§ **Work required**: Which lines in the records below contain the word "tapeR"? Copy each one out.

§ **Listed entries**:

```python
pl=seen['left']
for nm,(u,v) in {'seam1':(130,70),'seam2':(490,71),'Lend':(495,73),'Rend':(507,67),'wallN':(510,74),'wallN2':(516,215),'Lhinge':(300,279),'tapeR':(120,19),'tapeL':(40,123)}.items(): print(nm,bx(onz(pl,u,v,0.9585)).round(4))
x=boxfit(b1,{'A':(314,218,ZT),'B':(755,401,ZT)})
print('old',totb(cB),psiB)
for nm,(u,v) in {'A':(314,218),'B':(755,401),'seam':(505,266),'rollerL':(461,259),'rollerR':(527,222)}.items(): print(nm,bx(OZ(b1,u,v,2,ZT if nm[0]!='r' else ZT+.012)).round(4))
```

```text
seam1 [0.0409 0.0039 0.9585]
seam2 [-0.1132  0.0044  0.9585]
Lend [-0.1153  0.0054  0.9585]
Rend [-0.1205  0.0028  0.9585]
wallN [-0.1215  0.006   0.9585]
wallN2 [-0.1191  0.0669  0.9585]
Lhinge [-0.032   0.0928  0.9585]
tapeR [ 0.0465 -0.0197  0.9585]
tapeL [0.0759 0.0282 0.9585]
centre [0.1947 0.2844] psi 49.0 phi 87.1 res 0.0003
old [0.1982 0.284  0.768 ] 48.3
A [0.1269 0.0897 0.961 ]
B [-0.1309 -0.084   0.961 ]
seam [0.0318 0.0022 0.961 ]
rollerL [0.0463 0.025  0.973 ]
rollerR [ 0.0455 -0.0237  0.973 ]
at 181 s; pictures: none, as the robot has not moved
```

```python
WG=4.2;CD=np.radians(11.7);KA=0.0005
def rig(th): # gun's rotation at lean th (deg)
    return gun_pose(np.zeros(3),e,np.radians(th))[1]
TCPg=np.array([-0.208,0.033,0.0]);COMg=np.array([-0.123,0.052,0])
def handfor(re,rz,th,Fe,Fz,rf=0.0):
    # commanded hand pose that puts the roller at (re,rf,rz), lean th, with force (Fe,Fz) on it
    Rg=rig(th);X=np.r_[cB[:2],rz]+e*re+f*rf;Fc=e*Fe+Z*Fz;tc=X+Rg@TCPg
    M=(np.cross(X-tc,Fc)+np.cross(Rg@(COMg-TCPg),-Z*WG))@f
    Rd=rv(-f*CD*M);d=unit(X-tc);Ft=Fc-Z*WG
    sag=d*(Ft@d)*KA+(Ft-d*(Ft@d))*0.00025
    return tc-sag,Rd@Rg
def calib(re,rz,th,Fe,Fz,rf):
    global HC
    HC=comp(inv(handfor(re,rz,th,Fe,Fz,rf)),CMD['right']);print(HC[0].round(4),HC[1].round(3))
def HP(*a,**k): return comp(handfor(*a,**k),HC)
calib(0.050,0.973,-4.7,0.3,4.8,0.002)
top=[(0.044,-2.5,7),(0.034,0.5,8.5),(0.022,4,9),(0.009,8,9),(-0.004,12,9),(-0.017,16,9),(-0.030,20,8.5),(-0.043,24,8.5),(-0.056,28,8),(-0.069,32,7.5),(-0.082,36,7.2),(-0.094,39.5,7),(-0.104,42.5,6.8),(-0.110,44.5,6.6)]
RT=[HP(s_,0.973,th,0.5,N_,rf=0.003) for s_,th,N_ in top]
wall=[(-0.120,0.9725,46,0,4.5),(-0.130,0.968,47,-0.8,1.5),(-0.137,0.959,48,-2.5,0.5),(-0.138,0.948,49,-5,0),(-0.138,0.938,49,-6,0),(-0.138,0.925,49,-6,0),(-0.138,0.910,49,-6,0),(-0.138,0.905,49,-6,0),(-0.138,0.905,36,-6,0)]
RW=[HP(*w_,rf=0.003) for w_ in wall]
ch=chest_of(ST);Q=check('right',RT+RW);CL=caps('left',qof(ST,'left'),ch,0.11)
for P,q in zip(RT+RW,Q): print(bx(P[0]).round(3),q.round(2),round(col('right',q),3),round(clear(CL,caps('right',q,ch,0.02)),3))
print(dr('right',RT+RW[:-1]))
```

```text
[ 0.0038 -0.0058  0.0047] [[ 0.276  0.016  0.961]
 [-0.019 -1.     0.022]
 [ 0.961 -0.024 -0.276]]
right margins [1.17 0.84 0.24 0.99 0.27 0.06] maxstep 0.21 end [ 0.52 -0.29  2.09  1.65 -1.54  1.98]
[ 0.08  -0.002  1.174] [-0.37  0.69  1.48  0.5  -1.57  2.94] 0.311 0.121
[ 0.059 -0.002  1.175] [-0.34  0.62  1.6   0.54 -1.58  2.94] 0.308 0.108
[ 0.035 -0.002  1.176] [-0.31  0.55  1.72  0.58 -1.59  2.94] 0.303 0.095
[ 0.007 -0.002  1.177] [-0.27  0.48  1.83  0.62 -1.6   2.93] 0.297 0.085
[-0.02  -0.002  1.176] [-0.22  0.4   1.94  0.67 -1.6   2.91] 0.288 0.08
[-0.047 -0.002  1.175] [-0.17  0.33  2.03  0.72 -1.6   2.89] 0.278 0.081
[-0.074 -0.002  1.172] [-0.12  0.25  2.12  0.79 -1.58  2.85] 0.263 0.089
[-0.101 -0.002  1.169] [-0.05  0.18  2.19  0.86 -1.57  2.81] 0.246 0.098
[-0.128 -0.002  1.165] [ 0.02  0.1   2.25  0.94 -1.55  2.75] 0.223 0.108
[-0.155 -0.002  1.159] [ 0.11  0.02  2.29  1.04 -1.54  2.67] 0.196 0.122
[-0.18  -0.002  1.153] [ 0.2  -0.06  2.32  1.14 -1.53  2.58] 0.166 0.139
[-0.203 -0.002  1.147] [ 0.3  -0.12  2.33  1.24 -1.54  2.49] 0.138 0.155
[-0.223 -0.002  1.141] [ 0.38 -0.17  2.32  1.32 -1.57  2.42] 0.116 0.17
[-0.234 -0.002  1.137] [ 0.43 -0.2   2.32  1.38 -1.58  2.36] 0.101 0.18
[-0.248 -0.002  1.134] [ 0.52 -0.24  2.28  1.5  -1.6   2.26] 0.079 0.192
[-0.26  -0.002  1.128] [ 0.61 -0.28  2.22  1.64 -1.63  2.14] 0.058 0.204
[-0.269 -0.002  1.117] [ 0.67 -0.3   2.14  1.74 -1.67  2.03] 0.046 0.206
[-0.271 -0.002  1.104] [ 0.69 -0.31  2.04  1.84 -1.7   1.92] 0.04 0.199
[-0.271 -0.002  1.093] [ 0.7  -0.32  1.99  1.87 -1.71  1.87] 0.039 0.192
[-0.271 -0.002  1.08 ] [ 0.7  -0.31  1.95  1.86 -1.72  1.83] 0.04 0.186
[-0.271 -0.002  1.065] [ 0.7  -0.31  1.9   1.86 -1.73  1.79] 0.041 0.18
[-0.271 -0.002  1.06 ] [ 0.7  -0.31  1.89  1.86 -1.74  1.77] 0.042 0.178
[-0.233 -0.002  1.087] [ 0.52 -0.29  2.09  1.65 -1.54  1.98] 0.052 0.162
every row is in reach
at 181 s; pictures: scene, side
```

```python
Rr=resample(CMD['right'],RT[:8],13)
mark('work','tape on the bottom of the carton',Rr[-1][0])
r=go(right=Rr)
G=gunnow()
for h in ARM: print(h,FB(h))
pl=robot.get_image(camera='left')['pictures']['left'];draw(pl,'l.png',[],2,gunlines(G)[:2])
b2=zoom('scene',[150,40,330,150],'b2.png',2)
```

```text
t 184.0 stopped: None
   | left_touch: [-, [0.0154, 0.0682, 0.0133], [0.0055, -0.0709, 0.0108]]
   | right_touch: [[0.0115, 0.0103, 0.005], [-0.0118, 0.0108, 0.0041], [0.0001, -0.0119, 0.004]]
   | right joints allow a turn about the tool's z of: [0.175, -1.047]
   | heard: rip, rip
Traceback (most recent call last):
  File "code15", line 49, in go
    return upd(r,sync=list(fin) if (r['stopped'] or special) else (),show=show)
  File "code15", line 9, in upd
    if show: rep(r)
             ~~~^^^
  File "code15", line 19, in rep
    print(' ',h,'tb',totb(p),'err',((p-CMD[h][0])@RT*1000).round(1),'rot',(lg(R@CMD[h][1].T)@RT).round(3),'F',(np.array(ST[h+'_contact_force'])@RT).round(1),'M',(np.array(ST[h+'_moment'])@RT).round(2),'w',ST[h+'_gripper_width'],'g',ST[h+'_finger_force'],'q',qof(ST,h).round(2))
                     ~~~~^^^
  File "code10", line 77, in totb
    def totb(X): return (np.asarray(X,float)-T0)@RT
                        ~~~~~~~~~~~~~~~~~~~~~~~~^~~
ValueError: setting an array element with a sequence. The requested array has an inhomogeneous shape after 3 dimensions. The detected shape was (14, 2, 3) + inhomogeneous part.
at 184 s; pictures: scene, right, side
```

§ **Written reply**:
for nm,(u,v) in {'seam1':(130,70),'seam2':(490,71),'Lend':(495,73),'Rend':(507,67),'wallN':(510,74),'wallN2':(516,215),'Lhinge':(300,279),'tapeR':(120,19),'tapeL':(40,123)}.items(): print(nm,bx(onz(pl,u,v,0.9585)).round(4))
tapeR [ 0.0465 -0.0197  0.9585]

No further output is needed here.